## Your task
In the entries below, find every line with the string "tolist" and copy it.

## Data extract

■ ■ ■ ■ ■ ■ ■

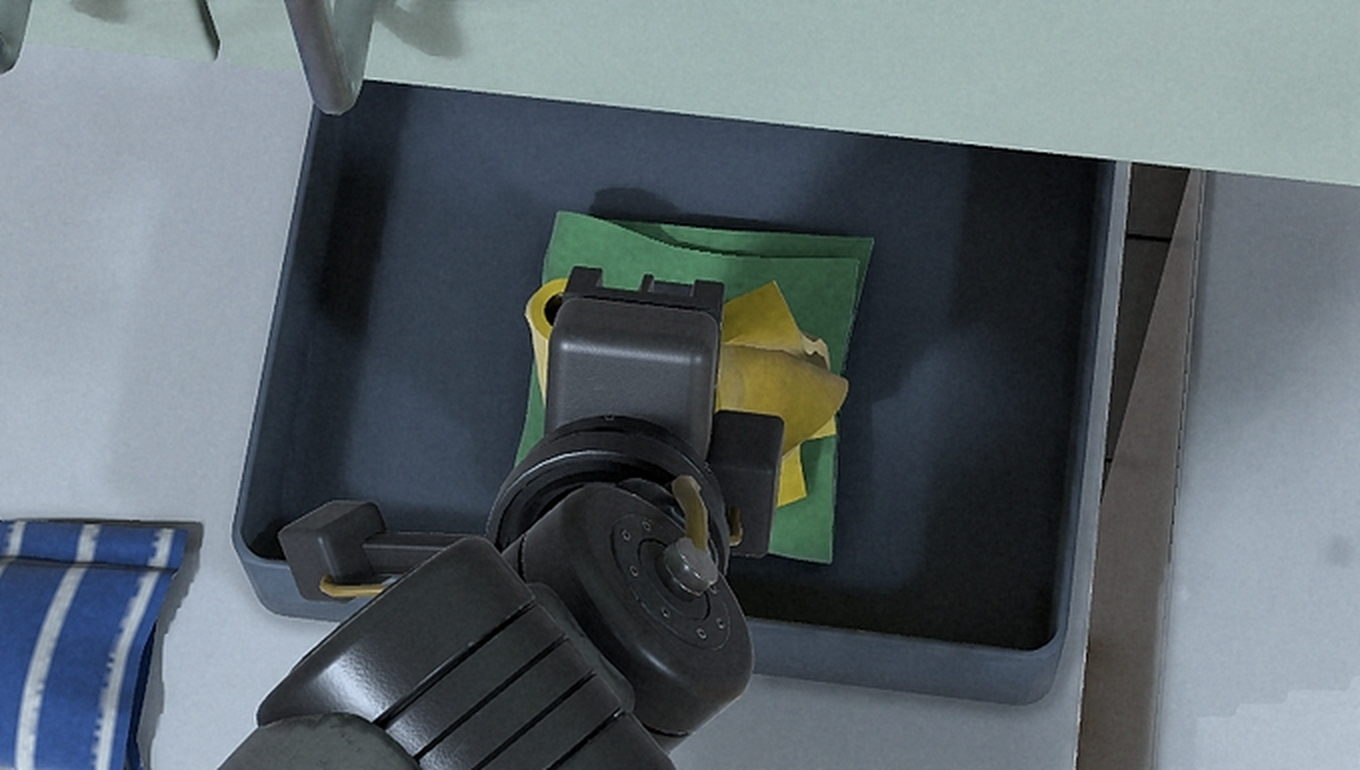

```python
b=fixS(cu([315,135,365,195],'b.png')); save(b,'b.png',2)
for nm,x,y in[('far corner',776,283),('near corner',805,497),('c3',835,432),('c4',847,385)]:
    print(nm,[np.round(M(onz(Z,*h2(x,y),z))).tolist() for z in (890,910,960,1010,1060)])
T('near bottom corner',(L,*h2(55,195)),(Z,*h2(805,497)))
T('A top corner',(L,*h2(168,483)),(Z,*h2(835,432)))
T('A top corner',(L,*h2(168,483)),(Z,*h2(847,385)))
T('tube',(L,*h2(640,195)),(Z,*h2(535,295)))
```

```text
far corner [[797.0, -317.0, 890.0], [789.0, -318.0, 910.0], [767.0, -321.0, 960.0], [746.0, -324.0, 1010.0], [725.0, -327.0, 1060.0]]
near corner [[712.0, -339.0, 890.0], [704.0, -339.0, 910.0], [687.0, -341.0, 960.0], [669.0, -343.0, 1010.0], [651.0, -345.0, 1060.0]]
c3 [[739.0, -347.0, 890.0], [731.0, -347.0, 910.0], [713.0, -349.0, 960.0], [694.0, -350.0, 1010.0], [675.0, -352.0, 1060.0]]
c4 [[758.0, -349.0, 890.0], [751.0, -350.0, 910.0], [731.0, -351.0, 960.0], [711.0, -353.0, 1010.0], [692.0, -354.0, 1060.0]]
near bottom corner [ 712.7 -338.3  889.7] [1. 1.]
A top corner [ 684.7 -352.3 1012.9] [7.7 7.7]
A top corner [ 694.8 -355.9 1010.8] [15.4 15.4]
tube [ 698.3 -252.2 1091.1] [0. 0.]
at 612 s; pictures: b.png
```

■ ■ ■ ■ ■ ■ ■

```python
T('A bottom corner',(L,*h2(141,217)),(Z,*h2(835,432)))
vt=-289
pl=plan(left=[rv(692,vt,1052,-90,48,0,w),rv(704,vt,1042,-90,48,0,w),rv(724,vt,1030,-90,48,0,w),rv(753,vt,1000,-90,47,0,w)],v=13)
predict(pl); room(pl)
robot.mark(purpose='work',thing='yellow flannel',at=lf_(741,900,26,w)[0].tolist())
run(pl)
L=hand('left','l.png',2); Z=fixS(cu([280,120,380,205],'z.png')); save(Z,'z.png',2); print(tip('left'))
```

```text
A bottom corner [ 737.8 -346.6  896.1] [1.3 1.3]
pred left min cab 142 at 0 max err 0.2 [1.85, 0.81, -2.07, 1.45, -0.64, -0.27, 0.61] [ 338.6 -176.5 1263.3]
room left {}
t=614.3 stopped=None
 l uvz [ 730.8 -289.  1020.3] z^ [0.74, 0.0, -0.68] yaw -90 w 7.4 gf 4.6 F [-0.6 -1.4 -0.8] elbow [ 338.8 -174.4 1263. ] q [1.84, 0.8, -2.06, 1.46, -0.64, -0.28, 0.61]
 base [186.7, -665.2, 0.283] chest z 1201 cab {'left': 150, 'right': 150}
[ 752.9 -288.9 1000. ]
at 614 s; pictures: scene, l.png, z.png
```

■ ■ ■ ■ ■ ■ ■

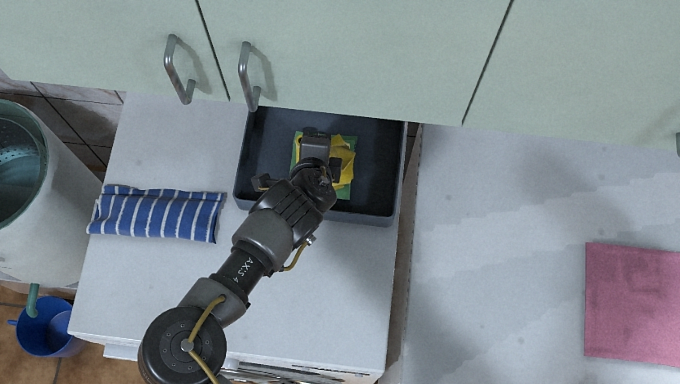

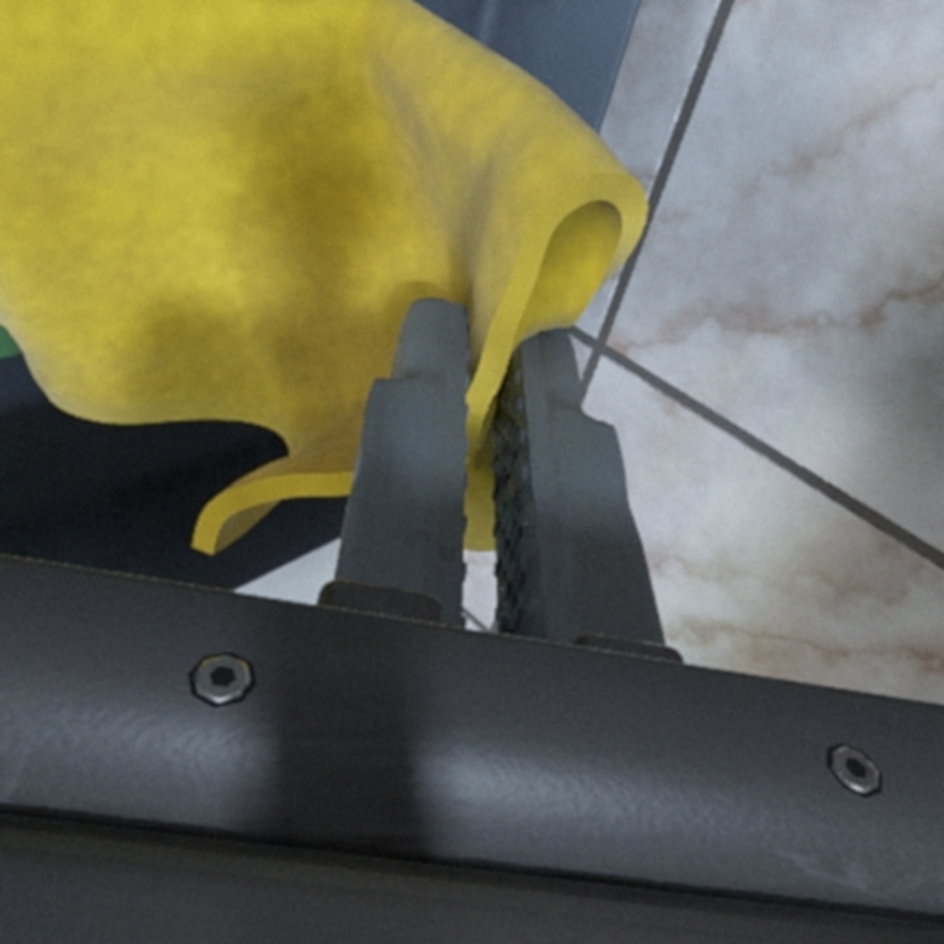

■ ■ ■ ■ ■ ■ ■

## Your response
    print(nm,[np.round(M(onz(Z,*h2(x,y),z))).tolist() for z in (890,910,960,1010,1060)])
robot.mark(purpose='work',thing='yellow flannel',at=lf_(741,900,26,w)[0].tolist())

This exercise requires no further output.